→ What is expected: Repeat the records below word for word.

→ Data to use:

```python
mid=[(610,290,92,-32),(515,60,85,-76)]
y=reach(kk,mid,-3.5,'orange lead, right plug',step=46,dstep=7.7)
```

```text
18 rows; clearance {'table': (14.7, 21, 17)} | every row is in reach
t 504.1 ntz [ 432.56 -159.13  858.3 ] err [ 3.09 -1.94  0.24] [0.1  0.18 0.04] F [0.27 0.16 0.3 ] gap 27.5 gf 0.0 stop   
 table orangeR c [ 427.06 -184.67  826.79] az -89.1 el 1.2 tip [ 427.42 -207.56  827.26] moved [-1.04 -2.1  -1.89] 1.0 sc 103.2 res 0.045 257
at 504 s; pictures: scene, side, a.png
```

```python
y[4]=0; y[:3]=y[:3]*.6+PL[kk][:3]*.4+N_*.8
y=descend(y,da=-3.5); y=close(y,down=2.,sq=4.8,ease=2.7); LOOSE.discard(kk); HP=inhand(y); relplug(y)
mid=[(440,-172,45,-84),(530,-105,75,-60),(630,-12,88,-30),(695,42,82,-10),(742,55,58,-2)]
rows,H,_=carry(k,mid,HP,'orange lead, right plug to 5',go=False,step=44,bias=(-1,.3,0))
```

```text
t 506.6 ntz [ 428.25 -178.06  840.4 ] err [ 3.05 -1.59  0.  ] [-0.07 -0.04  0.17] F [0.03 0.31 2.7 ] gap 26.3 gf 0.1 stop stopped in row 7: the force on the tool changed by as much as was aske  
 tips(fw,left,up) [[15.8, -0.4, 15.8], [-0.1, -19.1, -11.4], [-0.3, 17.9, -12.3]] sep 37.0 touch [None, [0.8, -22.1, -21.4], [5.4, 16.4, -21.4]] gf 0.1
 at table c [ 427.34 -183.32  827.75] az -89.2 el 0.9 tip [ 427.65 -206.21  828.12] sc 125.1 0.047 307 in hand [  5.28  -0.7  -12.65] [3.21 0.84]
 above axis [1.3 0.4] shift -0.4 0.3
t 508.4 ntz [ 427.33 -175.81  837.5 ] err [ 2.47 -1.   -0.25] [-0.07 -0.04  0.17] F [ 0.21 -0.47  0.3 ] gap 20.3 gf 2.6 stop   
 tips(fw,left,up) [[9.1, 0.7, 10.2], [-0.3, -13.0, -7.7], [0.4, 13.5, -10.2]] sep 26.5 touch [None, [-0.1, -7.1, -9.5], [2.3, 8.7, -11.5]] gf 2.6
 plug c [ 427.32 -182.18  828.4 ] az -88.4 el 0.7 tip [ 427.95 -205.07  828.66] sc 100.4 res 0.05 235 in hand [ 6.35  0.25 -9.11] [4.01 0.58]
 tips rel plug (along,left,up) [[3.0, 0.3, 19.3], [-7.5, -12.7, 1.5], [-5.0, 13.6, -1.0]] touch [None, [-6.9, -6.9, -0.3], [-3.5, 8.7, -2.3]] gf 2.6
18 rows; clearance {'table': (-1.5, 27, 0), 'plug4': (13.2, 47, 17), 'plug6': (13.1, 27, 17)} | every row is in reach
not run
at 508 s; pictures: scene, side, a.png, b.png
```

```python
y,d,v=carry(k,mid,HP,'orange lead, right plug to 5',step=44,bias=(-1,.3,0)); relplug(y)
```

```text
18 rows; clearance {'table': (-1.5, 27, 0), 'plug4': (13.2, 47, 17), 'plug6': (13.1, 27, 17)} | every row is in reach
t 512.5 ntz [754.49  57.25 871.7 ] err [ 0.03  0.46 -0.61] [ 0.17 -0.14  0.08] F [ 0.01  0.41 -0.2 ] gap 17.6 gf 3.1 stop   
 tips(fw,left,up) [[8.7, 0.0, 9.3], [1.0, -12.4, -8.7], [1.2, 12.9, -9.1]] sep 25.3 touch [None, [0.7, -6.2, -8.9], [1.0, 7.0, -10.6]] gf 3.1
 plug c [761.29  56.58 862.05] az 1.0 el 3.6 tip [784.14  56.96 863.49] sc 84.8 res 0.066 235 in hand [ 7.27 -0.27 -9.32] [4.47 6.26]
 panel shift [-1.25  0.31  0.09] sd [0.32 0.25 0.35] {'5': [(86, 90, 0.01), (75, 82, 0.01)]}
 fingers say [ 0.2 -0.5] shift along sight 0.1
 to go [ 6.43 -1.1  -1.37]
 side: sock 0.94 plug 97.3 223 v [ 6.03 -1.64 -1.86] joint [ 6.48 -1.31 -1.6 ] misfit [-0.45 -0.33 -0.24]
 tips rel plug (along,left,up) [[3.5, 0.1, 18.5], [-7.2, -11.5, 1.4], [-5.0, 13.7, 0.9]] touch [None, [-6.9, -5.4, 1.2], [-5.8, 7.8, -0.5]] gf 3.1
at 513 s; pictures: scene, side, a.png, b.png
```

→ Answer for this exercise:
```python
mid=[(610,290,92,-32),(515,60,85,-76)]
y=reach(kk,mid,-3.5,'orange lead, right plug',step=46,dstep=7.7)
```

```text
18 rows; clearance {'table': (14.7, 21, 17)} | every row is in reach
t 504.1 ntz [ 432.56 -159.13  858.3 ] err [ 3.09 -1.94  0.24] [0.1  0.18 0.04] F [0.27 0.16 0.3 ] gap 27.5 gf 0.0 stop   
 table orangeR c [ 427.06 -184.67  826.79] az -89.1 el 1.2 tip [ 427.42 -207.56  827.26] moved [-1.04 -2.1  -1.89] 1.0 sc 103.2 res 0.045 257
at 504 s; pictures: scene, side, a.png
```

```python
y[4]=0; y[:3]=y[:3]*.6+PL[kk][:3]*.4+N_*.8
y=descend(y,da=-3.5); y=close(y,down=2.,sq=4.8,ease=2.7); LOOSE.discard(kk); HP=inhand(y); relplug(y)
mid=[(440,-172,45,-84),(530,-105,75,-60),(630,-12,88,-30),(695,42,82,-10),(742,55,58,-2)]
rows,H,_=carry(k,mid,HP,'orange lead, right plug to 5',go=False,step=44,bias=(-1,.3,0))
```

```text
t 506.6 ntz [ 428.25 -178.06  840.4 ] err [ 3.05 -1.59  0.  ] [-0.07 -0.04  0.17] F [0.03 0.31 2.7 ] gap 26.3 gf 0.1 stop stopped in row 7: the force on the tool changed by as much as was aske  
 tips(fw,left,up) [[15.8, -0.4, 15.8], [-0.1, -19.1, -11.4], [-0.3, 17.9, -12.3]] sep 37.0 touch [None, [0.8, -22.1, -21.4], [5.4, 16.4, -21.4]] gf 0.1
 at table c [ 427.34 -183.32  827.75] az -89.2 el 0.9 tip [ 427.65 -206.21  828.12] sc 125.1 0.047 307 in hand [  5.28  -0.7  -12.65] [3.21 0.84]
 above axis [1.3 0.4] shift -0.4 0.3
t 508.4 ntz [ 427.33 -175.81  837.5 ] err [ 2.47 -1.   -0.25] [-0.07 -0.04  0.17] F [ 0.21 -0.47  0.3 ] gap 20.3 gf 2.6 stop   
 tips(fw,left,up) [[9.1, 0.7, 10.2], [-0.3, -13.0, -7.7], [0.4, 13.5, -10.2]] sep 26.5 touch [None, [-0.1, -7.1, -9.5], [2.3, 8.7, -11.5]] gf 2.6
 plug c [ 427.32 -182.18  828.4 ] az -88.4 el 0.7 tip [ 427.95 -205.07  828.66] sc 100.4 res 0.05 235 in hand [ 6.35  0.25 -9.11] [4.01 0.58]
 tips rel plug (along,left,up) [[3.0, 0.3, 19.3], [-7.5, -12.7, 1.5], [-5.0, 13.6, -1.0]] touch [None, [-6.9, -6.9, -0.3], [-3.5, 8.7, -2.3]] gf 2.6
18 rows; clearance {'table': (-1.5, 27, 0), 'plug4': (13.2, 47, 17), 'plug6': (13.1, 27, 17)} | every row is in reach
not run
at 508 s; pictures: scene, side, a.png, b.png
```

```python
y,d,v=carry(k,mid,HP,'orange lead, right plug to 5',step=44,bias=(-1,.3,0)); relplug(y)
```

```text
18 rows; clearance {'table': (-1.5, 27, 0), 'plug4': (13.2, 47, 17), 'plug6': (13.1, 27, 17)} | every row is in reach
t 512.5 ntz [754.49  57.25 871.7 ] err [ 0.03  0.46 -0.61] [ 0.17 -0.14  0.08] F [ 0.01  0.41 -0.2 ] gap 17.6 gf 3.1 stop   
 tips(fw,left,up) [[8.7, 0.0, 9.3], [1.0, -12.4, -8.7], [1.2, 12.9, -9.1]] sep 25.3 touch [None, [0.7, -6.2, -8.9], [1.0, 7.0, -10.6]] gf 3.1
 plug c [761.29  56.58 862.05] az 1.0 el 3.6 tip [784.14  56.96 863.49] sc 84.8 res 0.066 235 in hand [ 7.27 -0.27 -9.32] [4.47 6.26]
 panel shift [-1.25  0.31  0.09] sd [0.32 0.25 0.35] {'5': [(86, 90, 0.01), (75, 82, 0.01)]}
 fingers say [ 0.2 -0.5] shift along sight 0.1
 to go [ 6.43 -1.1  -1.37]
 side: sock 0.94 plug 97.3 223 v [ 6.03 -1.64 -1.86] joint [ 6.48 -1.31 -1.6 ] misfit [-0.45 -0.33 -0.24]
 tips rel plug (along,left,up) [[3.5, 0.1, 18.5], [-7.2, -11.5, 1.4], [-5.0, 13.7, 0.9]] touch [None, [-6.9, -5.4, 1.2], [-5.8, 7.8, -0.5]] gf 3.1
at 513 s; pictures: scene, side, a.png, b.png
```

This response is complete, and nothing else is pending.